In Larissa FastHorse’s semi-satire The Thanksgiving Play, a group of liberal-minded white people gathers to devise a play about Thanksgiving that will honor a Native American perspective on the atrocities Pilgrims committed without any insight into an actual Native American perspective. Their project, as you’d expect, goes wrong quickly. The problem is that The Thanksgiving Play intentionally hurtles its characters toward a dead end.

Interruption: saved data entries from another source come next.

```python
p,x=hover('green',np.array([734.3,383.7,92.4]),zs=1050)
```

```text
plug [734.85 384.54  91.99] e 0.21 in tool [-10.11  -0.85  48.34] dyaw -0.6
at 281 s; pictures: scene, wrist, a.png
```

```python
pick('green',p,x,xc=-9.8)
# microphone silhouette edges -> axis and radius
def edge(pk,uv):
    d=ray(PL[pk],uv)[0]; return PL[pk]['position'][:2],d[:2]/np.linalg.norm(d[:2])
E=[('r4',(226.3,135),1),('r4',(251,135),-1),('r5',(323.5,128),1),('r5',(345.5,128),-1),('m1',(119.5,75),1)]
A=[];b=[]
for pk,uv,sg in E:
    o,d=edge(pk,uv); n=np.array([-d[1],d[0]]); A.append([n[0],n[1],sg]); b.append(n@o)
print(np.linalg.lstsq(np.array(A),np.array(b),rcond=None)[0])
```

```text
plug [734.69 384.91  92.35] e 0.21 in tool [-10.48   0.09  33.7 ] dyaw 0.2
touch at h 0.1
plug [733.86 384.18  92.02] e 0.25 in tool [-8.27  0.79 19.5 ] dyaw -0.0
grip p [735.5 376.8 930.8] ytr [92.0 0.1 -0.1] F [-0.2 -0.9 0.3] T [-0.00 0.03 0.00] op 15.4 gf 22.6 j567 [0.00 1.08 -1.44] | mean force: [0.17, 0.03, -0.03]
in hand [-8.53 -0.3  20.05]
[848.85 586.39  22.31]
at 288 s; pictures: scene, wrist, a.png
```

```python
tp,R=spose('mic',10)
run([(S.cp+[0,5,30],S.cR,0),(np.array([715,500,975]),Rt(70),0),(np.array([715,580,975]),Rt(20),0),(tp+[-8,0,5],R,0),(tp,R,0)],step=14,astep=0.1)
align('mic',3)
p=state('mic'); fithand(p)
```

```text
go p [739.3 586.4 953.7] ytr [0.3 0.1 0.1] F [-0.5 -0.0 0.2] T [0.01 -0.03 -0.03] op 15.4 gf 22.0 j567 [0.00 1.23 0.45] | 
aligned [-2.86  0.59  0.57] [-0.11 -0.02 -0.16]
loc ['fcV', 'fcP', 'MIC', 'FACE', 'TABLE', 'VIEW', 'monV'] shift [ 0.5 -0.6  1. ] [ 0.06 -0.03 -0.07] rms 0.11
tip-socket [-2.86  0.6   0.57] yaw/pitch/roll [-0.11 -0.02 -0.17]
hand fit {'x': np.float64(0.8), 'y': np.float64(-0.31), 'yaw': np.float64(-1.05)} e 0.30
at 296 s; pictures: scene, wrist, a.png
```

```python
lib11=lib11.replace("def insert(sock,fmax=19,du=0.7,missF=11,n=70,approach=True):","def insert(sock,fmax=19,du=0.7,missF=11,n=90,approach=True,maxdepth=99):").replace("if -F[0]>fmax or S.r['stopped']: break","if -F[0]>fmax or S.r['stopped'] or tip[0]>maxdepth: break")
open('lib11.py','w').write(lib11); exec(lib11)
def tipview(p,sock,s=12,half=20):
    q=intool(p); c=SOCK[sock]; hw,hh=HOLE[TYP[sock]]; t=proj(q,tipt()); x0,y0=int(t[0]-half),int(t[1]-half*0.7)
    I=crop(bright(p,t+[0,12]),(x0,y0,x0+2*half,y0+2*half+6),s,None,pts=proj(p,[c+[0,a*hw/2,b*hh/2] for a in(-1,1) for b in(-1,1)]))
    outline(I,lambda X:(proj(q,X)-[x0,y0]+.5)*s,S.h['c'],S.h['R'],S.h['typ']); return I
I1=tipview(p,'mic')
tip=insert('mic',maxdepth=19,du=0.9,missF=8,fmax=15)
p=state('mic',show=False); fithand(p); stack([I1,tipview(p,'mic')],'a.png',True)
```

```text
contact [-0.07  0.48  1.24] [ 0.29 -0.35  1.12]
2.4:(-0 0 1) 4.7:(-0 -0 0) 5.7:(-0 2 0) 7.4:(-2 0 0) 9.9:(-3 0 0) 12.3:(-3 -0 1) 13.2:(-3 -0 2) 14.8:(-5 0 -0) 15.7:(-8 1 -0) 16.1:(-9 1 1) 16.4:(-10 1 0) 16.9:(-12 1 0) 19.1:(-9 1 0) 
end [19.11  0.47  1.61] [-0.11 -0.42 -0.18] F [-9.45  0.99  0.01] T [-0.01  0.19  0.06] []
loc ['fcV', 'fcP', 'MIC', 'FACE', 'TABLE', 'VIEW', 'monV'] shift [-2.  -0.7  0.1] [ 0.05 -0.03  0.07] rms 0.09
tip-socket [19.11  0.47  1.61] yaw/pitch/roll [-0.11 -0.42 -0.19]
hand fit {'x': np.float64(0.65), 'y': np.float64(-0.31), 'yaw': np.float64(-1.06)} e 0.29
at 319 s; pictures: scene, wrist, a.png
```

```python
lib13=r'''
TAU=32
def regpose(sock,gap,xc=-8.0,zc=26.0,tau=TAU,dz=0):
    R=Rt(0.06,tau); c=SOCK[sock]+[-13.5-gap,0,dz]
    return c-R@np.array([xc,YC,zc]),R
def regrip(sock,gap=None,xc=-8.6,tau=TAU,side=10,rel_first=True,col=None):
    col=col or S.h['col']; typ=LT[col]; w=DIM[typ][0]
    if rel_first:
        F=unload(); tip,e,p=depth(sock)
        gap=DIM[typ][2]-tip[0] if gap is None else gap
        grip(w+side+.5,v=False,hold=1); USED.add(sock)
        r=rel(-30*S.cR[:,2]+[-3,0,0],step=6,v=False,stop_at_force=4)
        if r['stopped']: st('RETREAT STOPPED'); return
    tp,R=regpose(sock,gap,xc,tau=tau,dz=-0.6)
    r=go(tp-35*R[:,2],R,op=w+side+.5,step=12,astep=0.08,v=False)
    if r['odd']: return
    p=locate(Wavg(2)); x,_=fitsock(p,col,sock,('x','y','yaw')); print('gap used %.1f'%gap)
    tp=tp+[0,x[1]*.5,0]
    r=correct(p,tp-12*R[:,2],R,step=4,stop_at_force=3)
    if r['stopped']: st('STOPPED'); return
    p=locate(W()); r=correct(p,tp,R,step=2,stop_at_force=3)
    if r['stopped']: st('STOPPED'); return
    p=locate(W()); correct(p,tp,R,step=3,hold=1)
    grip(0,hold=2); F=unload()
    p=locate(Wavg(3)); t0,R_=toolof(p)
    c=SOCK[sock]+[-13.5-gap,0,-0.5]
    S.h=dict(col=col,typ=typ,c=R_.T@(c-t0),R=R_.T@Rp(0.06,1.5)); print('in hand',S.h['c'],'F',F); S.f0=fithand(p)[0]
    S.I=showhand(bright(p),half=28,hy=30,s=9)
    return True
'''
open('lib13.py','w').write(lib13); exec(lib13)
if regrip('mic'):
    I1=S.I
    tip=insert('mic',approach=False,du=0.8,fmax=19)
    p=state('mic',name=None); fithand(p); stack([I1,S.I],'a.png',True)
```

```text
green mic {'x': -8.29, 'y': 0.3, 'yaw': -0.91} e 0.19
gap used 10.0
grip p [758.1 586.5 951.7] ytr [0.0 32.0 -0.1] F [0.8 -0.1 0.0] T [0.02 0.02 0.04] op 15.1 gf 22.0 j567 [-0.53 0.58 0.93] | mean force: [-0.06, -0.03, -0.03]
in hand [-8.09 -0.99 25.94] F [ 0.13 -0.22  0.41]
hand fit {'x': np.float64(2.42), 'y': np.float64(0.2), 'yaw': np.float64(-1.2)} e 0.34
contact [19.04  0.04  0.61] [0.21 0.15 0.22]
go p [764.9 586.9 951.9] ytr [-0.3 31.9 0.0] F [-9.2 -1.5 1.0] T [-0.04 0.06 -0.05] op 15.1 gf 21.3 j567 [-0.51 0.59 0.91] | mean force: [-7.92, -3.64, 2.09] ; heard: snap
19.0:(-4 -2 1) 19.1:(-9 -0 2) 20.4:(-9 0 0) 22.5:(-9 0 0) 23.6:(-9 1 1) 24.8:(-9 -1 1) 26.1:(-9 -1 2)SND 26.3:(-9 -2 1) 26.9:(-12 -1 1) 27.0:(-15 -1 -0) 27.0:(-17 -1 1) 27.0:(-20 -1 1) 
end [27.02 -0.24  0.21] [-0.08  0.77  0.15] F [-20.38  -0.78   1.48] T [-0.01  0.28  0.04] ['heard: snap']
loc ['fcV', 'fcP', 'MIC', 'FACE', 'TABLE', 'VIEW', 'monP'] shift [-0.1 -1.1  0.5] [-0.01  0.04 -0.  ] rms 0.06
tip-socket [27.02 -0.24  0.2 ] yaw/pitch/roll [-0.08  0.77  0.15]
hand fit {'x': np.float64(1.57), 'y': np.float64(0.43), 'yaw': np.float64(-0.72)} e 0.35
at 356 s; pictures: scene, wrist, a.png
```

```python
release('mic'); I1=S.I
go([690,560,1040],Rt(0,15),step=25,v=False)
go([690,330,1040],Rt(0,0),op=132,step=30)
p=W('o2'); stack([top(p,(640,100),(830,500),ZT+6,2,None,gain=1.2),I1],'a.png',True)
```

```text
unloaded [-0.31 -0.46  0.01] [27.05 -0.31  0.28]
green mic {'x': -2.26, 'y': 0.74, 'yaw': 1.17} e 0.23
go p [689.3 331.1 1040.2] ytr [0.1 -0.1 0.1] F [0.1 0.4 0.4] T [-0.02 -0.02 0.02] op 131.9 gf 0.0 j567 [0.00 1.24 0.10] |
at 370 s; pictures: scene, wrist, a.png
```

The entire play takes place in a high-school classroom, where Katie Finneran’s crunchy drama teacher, Logan, has taken it upon herself to come up with an appropriately sensitive play for Native American Heritage Month. Logan’s lover-collaborator, Jaxton, (Scott Foley) is himself hurt that his status as a professional actor — actually, he’s a street performer — has not qualified him for the grant money that provides unemployment for indigenous person like Alicia, who is actually not “Native American.”. Rounding out the group, Chris Sullivan plays a history teacher with dreams of the stage who has prepared reams of research on colonial history that no one wants to pay much attention to. FastHorse writes volleys of jokes about this trio’s general obliviousness, though they’re such easy targets that it remains clear who the joke is on at all; I imagine may in the audience might not get that their wokeness isn’t being chided, because it isn’t being chided sharply enough.

Interspersed with the scenes depicting the piece’s chaotic creation are several holiday-themed videos featuring children, including one in which they’re dressed as pilgrims while singing the parody song “The Twelve Days of Thanksgiving.” There are also some very amusing theatrical in-jokes, including throwaway gags about whether the proper spelling is “theater” or “theatre” and what exactly a dramaturg does.

Not all of the jokes land, and even with its brief 90-minute running time, the evening ultimately has the feel of an overextended sketch. That’s particularly true of this new production directed by Rachel Chavkin, which feels much broader than the original staging and features some theatrical flourishes near the end that feel wholly unnecessary. Less a lampoon than a scoff, The Thanksgiving Play has plenty of stuffing but little of nutritious value.